8. The image acquisition device according to any one of claims 1 to 6, characterized in that, The light guide includes a substrate and a plurality of protrusions. The substrate blocks the second opening of the light guide groove, and the plurality of protrusions are disposed on the side of the substrate facing the light-emitting lamp, and the plurality of protrusions are evenly spaced.
9. The image acquisition device according to any one of claims 1 to 6, characterized in that, The number of light-emitting lamps is multiple, and the multiple light-emitting lamps are arranged around the circumference of the camera.

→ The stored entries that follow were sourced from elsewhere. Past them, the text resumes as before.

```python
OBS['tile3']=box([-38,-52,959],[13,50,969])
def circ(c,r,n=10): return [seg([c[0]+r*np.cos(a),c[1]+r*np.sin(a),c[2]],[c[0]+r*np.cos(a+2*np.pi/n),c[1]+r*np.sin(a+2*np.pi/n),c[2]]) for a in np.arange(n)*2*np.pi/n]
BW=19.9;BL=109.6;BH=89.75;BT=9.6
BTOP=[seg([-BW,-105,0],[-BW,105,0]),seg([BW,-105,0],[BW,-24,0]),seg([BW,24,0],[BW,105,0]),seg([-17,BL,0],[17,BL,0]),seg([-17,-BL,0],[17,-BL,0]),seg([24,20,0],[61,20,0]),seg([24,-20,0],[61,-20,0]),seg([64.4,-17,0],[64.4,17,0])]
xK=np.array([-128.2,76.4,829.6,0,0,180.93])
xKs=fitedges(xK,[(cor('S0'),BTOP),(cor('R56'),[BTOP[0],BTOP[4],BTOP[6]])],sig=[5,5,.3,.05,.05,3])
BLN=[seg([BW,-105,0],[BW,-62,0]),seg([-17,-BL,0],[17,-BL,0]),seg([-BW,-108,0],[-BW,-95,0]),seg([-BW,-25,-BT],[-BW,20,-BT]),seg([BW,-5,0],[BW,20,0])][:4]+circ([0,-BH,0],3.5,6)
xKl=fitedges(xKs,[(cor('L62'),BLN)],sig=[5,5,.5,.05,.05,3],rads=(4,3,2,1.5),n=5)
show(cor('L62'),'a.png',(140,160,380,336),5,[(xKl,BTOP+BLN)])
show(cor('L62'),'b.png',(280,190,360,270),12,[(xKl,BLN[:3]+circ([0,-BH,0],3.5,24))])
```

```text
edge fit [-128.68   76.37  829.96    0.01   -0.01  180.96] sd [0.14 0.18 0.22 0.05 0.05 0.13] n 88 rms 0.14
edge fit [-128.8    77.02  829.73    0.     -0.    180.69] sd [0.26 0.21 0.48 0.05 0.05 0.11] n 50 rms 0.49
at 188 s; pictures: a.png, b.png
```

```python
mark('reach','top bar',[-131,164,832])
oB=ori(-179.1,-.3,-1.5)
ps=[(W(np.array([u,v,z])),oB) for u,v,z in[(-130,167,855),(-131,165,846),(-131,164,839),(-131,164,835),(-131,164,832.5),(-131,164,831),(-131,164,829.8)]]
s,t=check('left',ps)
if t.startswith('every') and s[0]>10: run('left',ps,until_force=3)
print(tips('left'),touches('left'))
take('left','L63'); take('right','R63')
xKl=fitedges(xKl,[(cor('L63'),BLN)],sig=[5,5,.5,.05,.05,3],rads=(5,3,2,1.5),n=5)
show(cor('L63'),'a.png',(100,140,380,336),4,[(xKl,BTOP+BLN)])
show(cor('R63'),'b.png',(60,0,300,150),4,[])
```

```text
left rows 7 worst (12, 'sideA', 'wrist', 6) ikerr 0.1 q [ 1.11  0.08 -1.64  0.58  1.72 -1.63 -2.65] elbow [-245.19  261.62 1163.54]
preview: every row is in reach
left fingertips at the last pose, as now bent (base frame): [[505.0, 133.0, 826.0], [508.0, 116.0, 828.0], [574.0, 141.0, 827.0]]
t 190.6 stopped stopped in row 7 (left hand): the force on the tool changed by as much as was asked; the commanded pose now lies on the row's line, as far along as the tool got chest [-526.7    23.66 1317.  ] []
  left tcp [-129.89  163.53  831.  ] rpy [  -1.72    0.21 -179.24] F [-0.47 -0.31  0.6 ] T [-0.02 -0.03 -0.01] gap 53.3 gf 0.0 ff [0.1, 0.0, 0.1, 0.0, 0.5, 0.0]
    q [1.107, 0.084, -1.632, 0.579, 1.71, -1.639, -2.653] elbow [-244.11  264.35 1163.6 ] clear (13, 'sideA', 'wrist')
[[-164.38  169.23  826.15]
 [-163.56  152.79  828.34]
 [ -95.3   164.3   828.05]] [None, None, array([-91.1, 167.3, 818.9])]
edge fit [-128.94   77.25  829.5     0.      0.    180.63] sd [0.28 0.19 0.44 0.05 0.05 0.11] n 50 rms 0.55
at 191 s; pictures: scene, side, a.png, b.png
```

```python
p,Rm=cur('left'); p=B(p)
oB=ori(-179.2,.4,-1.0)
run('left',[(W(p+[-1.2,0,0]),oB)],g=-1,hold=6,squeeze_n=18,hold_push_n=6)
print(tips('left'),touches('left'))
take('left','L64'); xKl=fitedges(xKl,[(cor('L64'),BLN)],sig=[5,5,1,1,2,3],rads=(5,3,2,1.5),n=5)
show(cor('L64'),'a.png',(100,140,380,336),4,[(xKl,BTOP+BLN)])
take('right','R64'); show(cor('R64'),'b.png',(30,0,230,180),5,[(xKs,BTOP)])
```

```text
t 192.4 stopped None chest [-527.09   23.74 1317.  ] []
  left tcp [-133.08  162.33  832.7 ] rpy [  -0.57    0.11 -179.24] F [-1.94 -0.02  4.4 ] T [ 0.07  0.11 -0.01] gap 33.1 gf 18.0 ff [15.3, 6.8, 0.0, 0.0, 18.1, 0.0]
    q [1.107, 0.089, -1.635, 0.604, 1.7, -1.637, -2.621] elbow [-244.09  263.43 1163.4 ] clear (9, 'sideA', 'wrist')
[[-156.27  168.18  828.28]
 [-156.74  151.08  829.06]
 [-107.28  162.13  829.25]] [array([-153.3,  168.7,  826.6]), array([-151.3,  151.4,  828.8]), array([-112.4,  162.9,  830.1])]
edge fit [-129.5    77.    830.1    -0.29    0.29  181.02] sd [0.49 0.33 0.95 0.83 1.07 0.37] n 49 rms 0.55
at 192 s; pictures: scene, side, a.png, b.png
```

10. The image acquisition device according to any one of claims 1 to 6, characterized in that, The light from the lamp passes through the light guide and illuminates the target object outside the image acquisition device to form a light spot on the target object; the distance between the target object and the light guide is a first preset value; the light spot includes a central area and a ring area, and the ring area surrounds the central area; The brightness of the central area is less than that of the annular area, and the brightness of the central area gradually decreases from the side closer to the annular area to the center; the brightness of the annular area first gradually increases and then gradually decreases from the side closer to the central area to the side farther from the central area.
11. The image acquisition device according to any one of claims 1 to 6, characterized in that, The light from the lamp passes through the light guide and illuminates the target object outside the image acquisition device to form a light spot on the target object; the distance between the target object and the light guide is greater than or equal to a second preset value. The brightness of the light spot gradually decreases from the center to the edge.